L’intelligenza artificiale (IA) sta diventando parte integrante di numerosi processi dell’industria farmaceutica, dalla documentazione regolatoria al controllo qualità automatizzato, dalla manutenzione predittiva al supporto decisionale in ambito QA/QC. Tuttavia, l’introduzione di soluzioni basate su IA in contesti GxP pone nuove sfide in termini di validazione, gestione del rischio, data integrity e responsabilità lungo l’intero ciclo di vita del sistema. La presentazione propone un approccio strutturato e basato sul rischio alla qualifica dei fornitori di intelligenza artificiale, volto a garantire un utilizzo affidabile e governato dell’IA in ambito farmaceutico. L’intelligenza artificiale viene inquadrata come un sistema composto da dati, modelli e processi di apprendimento continuo, il cui comportamento può evolvere nel tempo e che richiede specifici meccanismi di controllo per assicurare qualità, compliance e sicurezza. Attraverso il riferimento a standard internazionali e framework emergenti (ISO 9001, ISO 27001, ISO/IEC 42001, EudraLex Volume 4 - Annex 11 e Annex 22) e ai principi di governance dell’intelligenza artificiale, viene presentato un modello di classificazione dei fornitori basato su un approccio multidimensionale e risk based. La valutazione tiene conto non solo del ruolo ricoperto nella catena del valore dell’IA (AI developer, AI integrator, AI provider), ma anche dell’impatto del sistema sull’integrità dei dati, sulla qualità del prodotto e sulla sicurezza del paziente. Tale approccio consente di definire strategie di audit proporzionate al rischio complessivo, in termini di profondità, frequenza e ambito di valutazione.

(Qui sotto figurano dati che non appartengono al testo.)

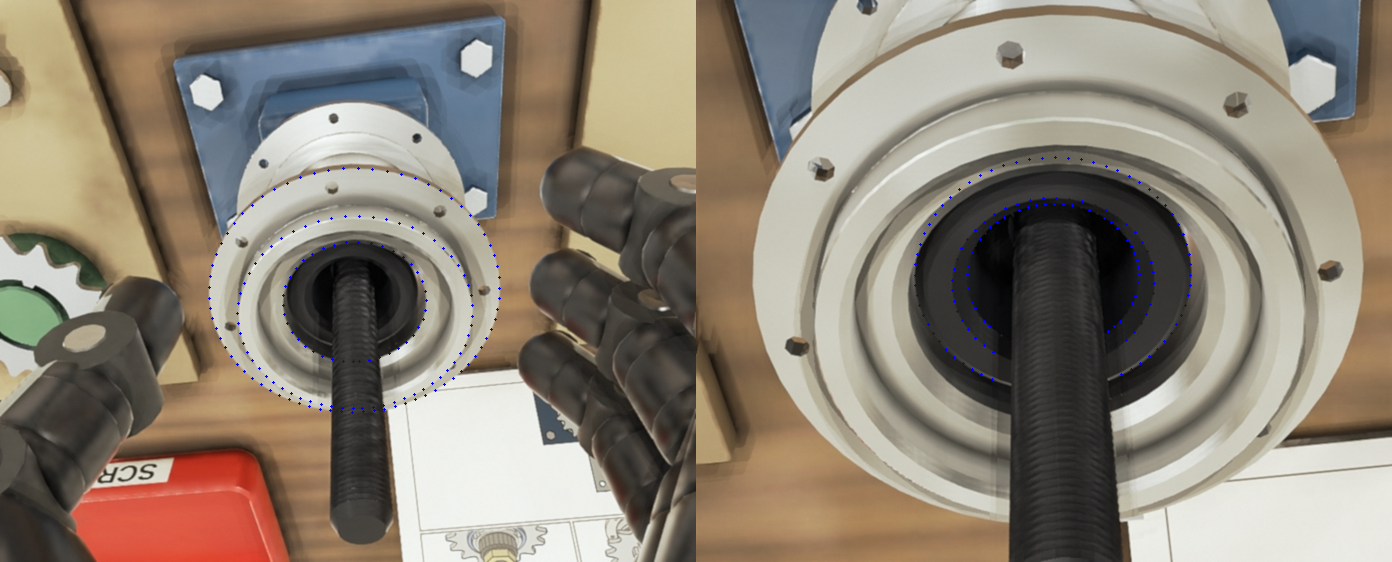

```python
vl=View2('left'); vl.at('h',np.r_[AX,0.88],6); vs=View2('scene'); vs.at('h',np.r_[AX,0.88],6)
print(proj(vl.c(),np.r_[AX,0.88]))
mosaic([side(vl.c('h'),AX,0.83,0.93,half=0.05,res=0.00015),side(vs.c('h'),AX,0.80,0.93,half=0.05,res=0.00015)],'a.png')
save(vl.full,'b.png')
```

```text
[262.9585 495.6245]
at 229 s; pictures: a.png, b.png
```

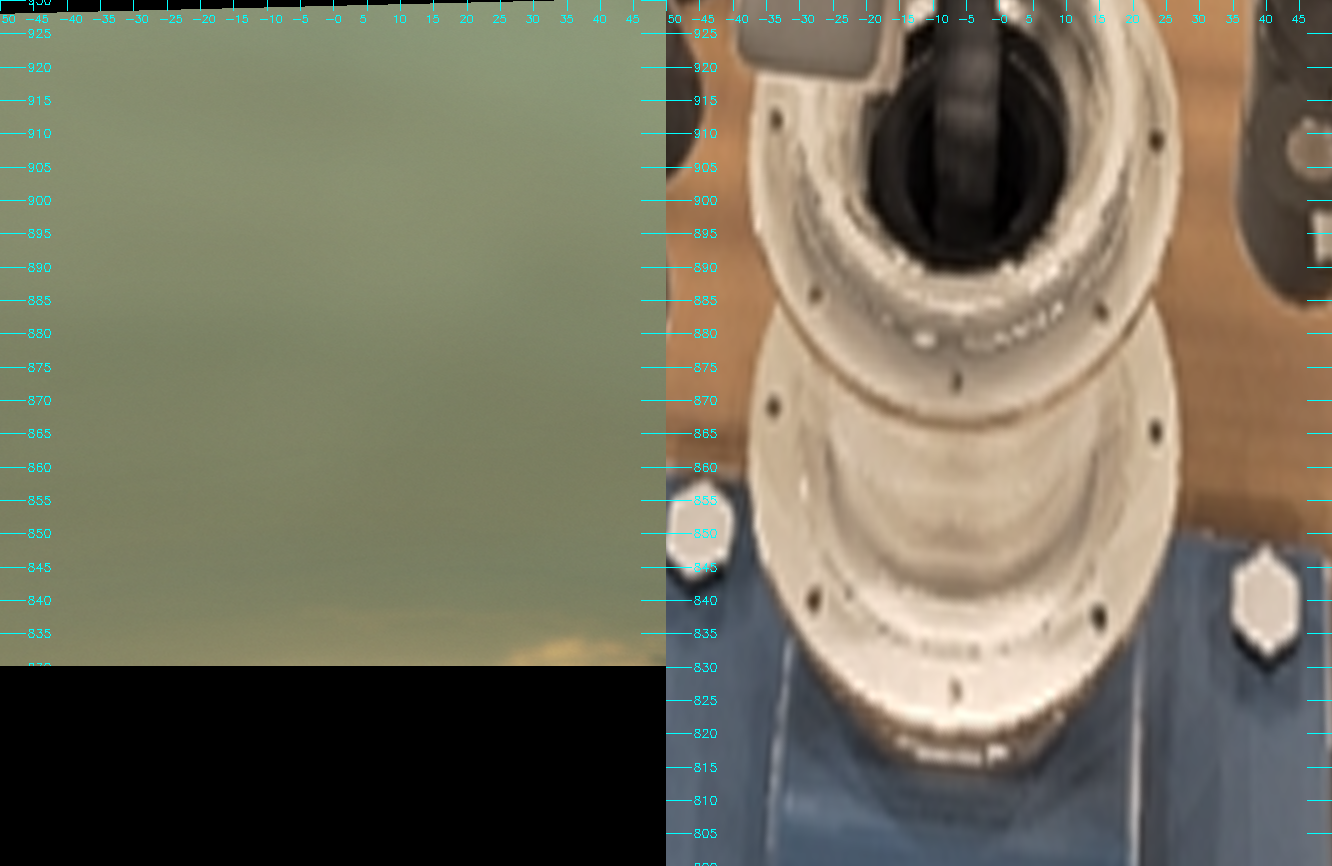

Un focus specifico è dedicato alla gestione del rischio e delle performance, introducendo criteri di scoring che considerano l’impatto sulla qualità del prodotto e sulla sicurezza del paziente, il grado di intervento umano nel processo decisionale e il monitoraggio continuo delle prestazioni del sistema. Infine, viene sottolineato il ruolo centrale dei Quality Agreement come strumenti fondamentali per governare l’uso dell’intelligenza artificiale in ambito GxP e costruire fiducia nell’adozione di queste tecnologie.